What’s the commercial model to provide equitable customer protection against what we do in the card model today? We must look at the lessons we’re learning from APP because there’s no customer protection in faster payments that would equal the card model.

That starts to add a whole layer of cost and complexity on top of an already potentially difficult to deliver brand new way of doing business; people may question why?

If you look at Project Rosalind; I went to global showcasing event, where a number of participants were asked to illustrate the use cases to demonstrate the benefits of CBDC. From my view, the majority of the use cases you could do with what we have available to us today.

The challenge is how do we get the right API capabilities, the right connectivity, especially leveraging the things we have today, and build the right customer protections. There are certainly some interesting opportunities in the field of ‘programmable payments’ and I’m sure that’s where exploration can focus to find value.

In the response we gave to the bank on the initial consultation we raised, as an industry through UK Finance, a big question about customer protection. I can’t see that this has really been answered in the consultation. So, we’ve got a long way to go to understand how any of that could compete with a really mature card model that works very well for customers.

What’s the next big step in making progress?

We’ve got to work out how we get better at partnerships between the banks, the fintechs, and the regulators to understand what is the customer outcome we’re looking for? We can all get some benefit out of that; we can all build commercial models if we find ways to give the right answer, and outcome, to a concern.

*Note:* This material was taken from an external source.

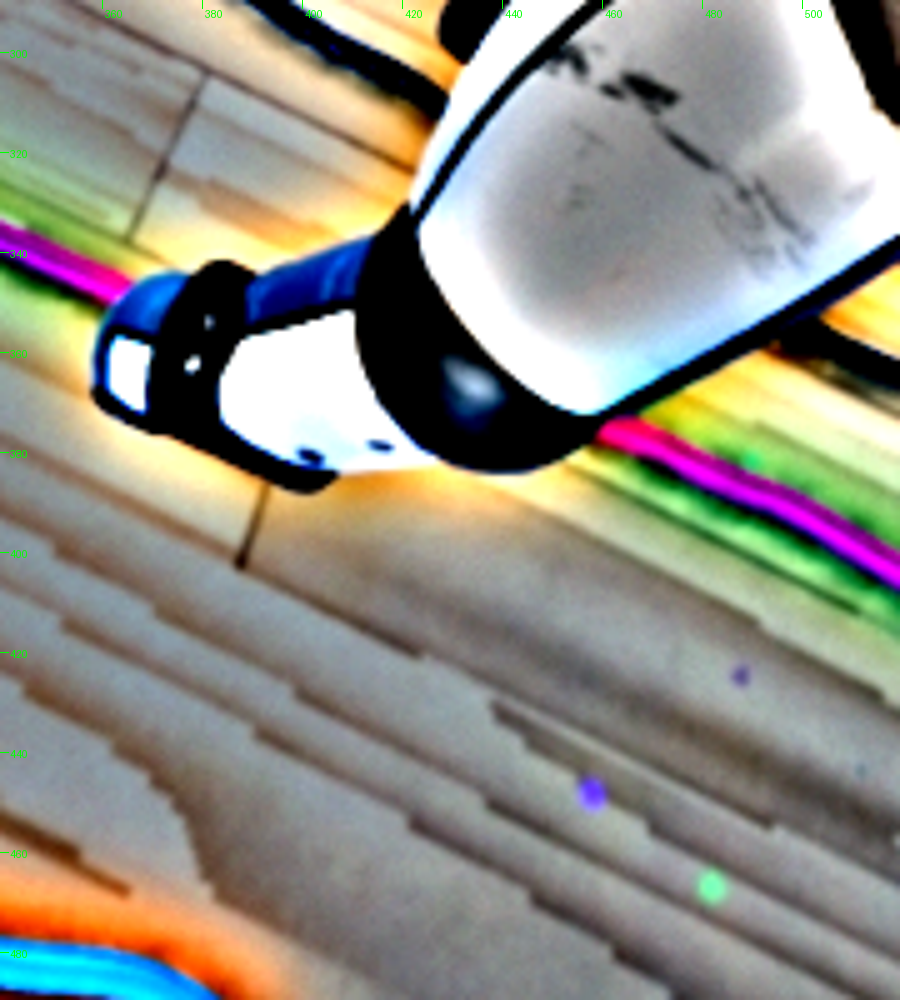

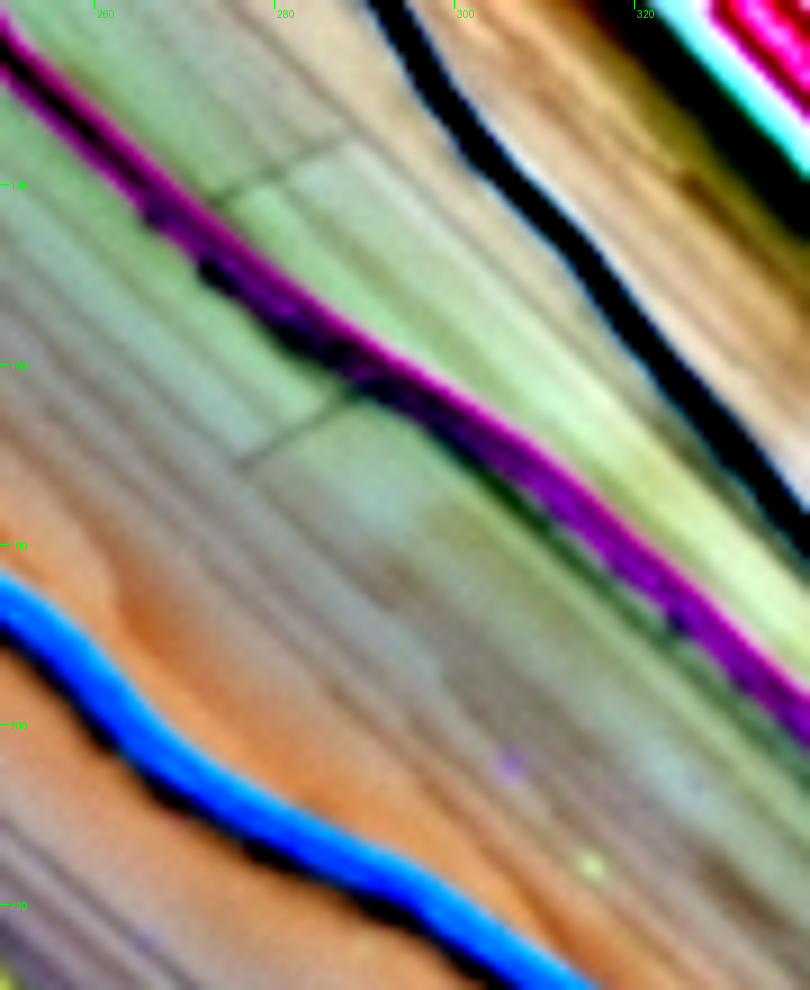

What we can’t do is come up with solutions and then go hunting a problem. We’ve got to be going to the customer and ask what they need. What do we need to fix for you? Then, look at how we leverage what we’ve got available in front of us.

That means making better use of the investment we’ve already made today, better use of the technologies that are available to us, and really thinking hard about how we build a narrative and iterate improvement over the coming years.